If we're serious about climate action, we must change procurement mindsets from a traditional value-based model to an outcome-based model. Traditional value-based procurement, focused primarily on price and short-term economic value, falls short in considering the long-term environmental and social impacts of procurement decisions. Such an approach overlooks sustainability criteria, hinders supplier collaboration, and neglects the importance of building resilience in supply chains. Additionally, it often fails to account for the total cost of ownership, which includes maintenance, longevity, and environmental impact over a product or service’s lifecycle. To tackle climate change effectively, organizations must adopt a holistic approach that considers long-term sustainability and resilience, fosters collaboration with suppliers, and incorporates environmental and opportunity costs. This shift can mitigate risks, drive innovation, achieve cost savings, and contribute to a more sustainable future.
Resource-based sourcing often fails to consider the long-term impacts of procurement decisions on our environment, society and a brand's long-term viability. It focuses solely on the organization's immediate needs without considering the broader implications.
While traditional procurement is tactical and focuses on short-term savings, outcome-based procurement is forward-thinking and strategic. It views long-term sustainability and profitability as inseparable.
Outcome-based procurement focuses on desired outcomes rather than specific solutions. Instead of prescribing a particular product or service, procurement professionals define the desired outcomes and allow suppliers to propose their solutions.
This approach encourages suppliers to think creatively and develop innovative solutions that may not have been considered otherwise. It also fosters collaboration and partnership between the organization and its suppliers, leading to more effective and sustainable outcomes.

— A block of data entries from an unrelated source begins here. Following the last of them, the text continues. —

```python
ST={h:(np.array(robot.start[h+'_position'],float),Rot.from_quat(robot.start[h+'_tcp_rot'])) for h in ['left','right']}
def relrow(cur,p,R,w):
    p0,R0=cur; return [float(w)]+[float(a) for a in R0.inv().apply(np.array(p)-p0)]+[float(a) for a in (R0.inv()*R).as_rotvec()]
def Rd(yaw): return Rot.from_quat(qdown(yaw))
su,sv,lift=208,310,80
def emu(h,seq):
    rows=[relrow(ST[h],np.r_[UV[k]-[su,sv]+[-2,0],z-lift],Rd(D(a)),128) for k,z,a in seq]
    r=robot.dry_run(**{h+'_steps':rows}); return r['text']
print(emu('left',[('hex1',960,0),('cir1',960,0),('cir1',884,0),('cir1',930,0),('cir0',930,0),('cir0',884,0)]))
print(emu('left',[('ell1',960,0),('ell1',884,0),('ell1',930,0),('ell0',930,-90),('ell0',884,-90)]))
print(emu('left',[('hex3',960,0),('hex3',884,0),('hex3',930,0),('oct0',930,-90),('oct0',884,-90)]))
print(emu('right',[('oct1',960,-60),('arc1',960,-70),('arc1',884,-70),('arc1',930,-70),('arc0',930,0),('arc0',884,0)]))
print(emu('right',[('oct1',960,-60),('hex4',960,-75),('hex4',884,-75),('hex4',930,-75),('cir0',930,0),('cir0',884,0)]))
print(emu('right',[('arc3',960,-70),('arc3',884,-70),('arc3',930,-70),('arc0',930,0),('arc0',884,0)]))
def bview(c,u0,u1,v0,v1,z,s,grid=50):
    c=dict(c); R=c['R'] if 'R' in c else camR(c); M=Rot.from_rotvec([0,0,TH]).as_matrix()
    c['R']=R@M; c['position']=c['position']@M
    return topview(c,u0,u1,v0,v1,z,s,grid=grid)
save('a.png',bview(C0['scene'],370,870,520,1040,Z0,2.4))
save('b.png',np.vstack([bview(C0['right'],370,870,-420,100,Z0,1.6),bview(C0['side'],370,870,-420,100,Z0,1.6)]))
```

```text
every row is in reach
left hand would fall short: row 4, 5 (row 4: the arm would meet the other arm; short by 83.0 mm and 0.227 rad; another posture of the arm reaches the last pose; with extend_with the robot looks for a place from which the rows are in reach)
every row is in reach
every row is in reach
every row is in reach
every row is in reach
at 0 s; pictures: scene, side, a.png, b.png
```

Example of Traditional vs Value vs Outcome-Based Procurement
To illustrate the idea, let's imagine that you have multiple events that you exhibit at each year.
Traditional resource-based procurement primarily focuses on obtaining event supplies at the best price. In this approach, suppliers are evaluated based on their ability to provide the required items within the allocated budget. The supplier that offers the lowest cost, assuming other factors such as quality and timeliness meet minimum requirements, is typically selected.
On the other hand, value-based procurement begins by identifying the specific needs and requirements for the event supplies. Instead of evaluating suppliers solely based on individual items, the focus is on seeking suppliers who can provide a comprehensive solution that meets those needs. Proposals are evaluated based on the ability to deliver a complete solution, considering factors such as quality, cost, and timeliness of delivery. The supplier that offers the best overall solution is chosen. Sustainability may be a component, but the weighting is likely low, and the decision has little transparency regarding sustainability weighting.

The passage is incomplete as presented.